Печальный кортеж при свете факелов, проехав через Шатле и мост Менял, достиг наконец королевского дворца.
Опершись о плечо конюшего, Людовик X спрыгнул на землю, и вся кавалькада тут же рассыпалась. Первой подала пример графиня Маго, объявив, что всем необходимо хорошенько согреться и отдохнуть и что она лично возвращается к себе в отель Артуа.
Воспользовавшись удачным предлогом, отправились по домам бароны и прелаты. Даже братья нового короля удалились к себе. Итак, когда Людовик X вступил в королевский дворец, за ним последовал только строй лучников и слуг, его дядья – Валуа и д’Эвре – и Ангерран де Мариньи.
Они прошли через Гостиную галерею, почти безлюдную в этот час и поэтому особенно огромную.

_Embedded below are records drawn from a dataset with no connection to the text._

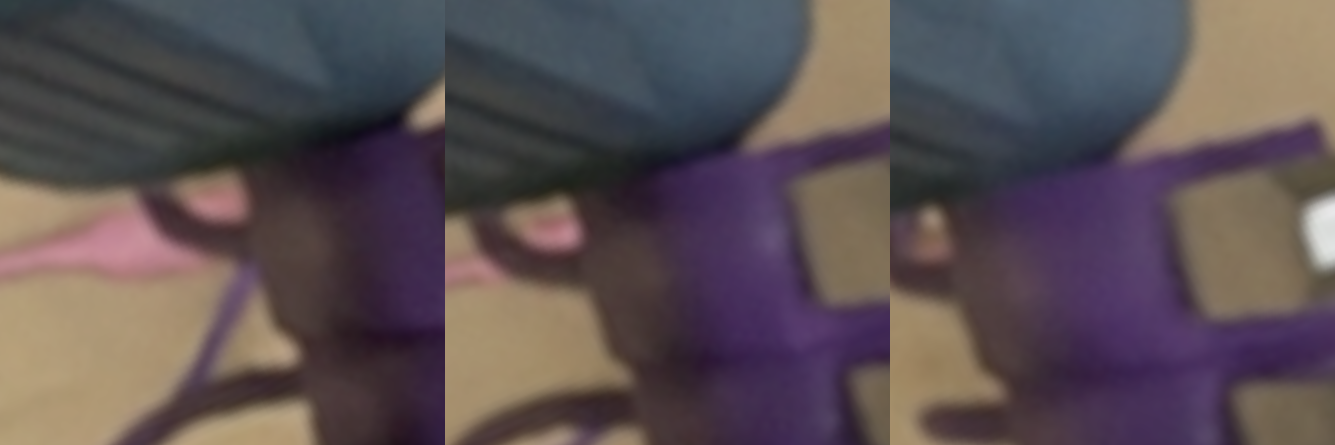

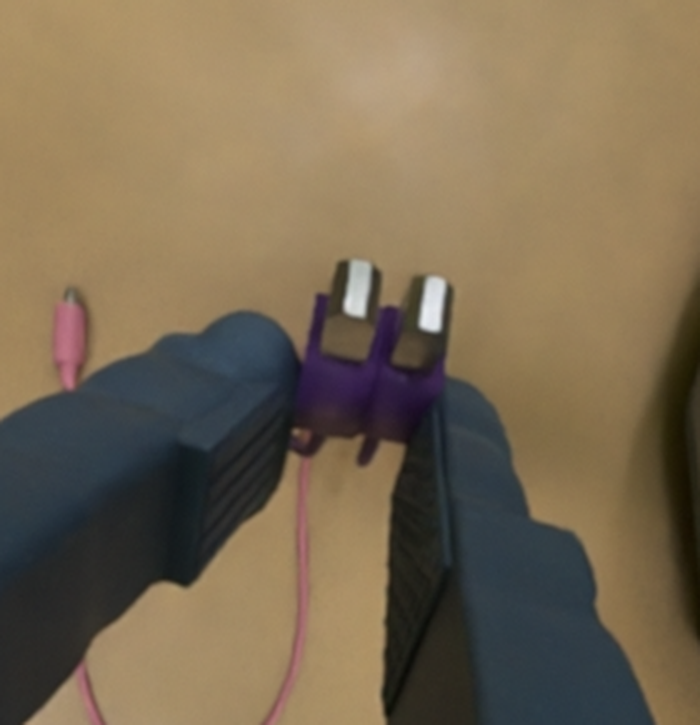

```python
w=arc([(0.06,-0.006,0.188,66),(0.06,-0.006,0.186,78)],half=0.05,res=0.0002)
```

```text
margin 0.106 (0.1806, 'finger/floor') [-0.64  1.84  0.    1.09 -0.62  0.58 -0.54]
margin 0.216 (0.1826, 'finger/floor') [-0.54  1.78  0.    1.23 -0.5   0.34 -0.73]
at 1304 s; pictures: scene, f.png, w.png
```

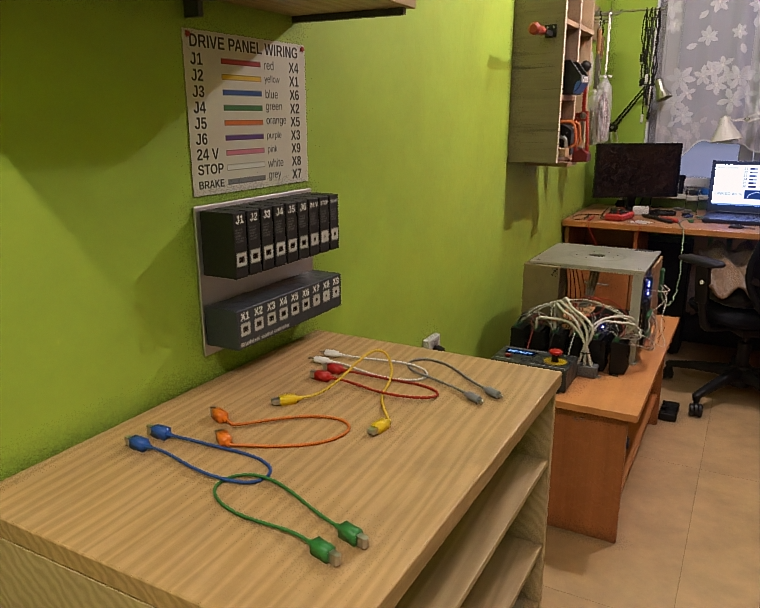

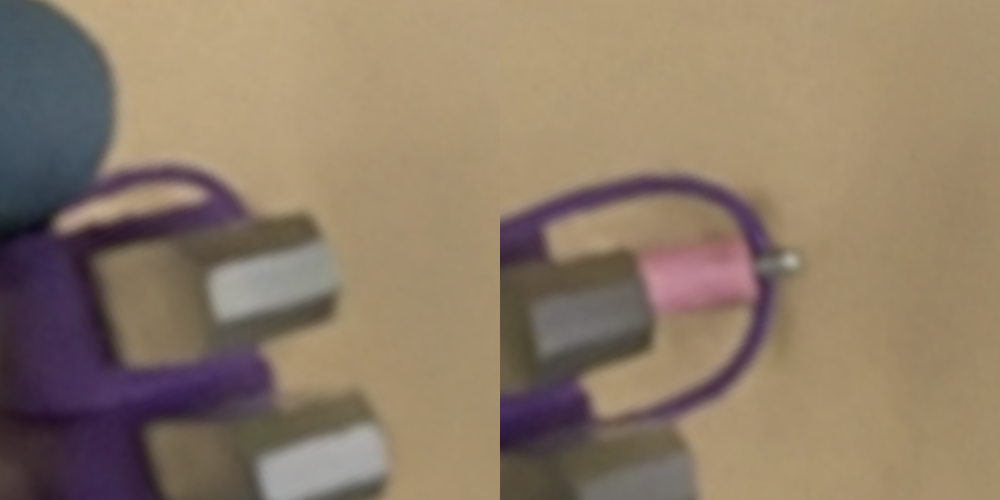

С десяток торговцев, после неудачного дня запиравших сундуки, скинули шапки и, собравшись у входа, дружно крикнули: «Да здравствует король!» Но под величественными арками галереи их голоса прозвучали до странности слабо.
Сварливый медленно продвигался вперед, ноги в слишком тяжелых сапогах не повиновались ему, тело горело в лихорадке. Он обернулся направо-налево, вновь оглядел непомерно высокие статуи сорока королей, которые, начиная с Меровингов, правили Францией, – статуи, по приказу Филиппа Красивого воздвигнутые здесь вдоль стен при входе в королевское жилище, дабы каждый понимал, что здравствующий ныне государь является законным продолжателем священного рода, призванного к власти самим Господом Богом.
Это сборище каменных колоссов – предков, глядевших белесыми в свете факелов глазами, – лишь усиливало смятение несчастного живого, из плоти и крови, принца, их наследника, только что вступившего на престол.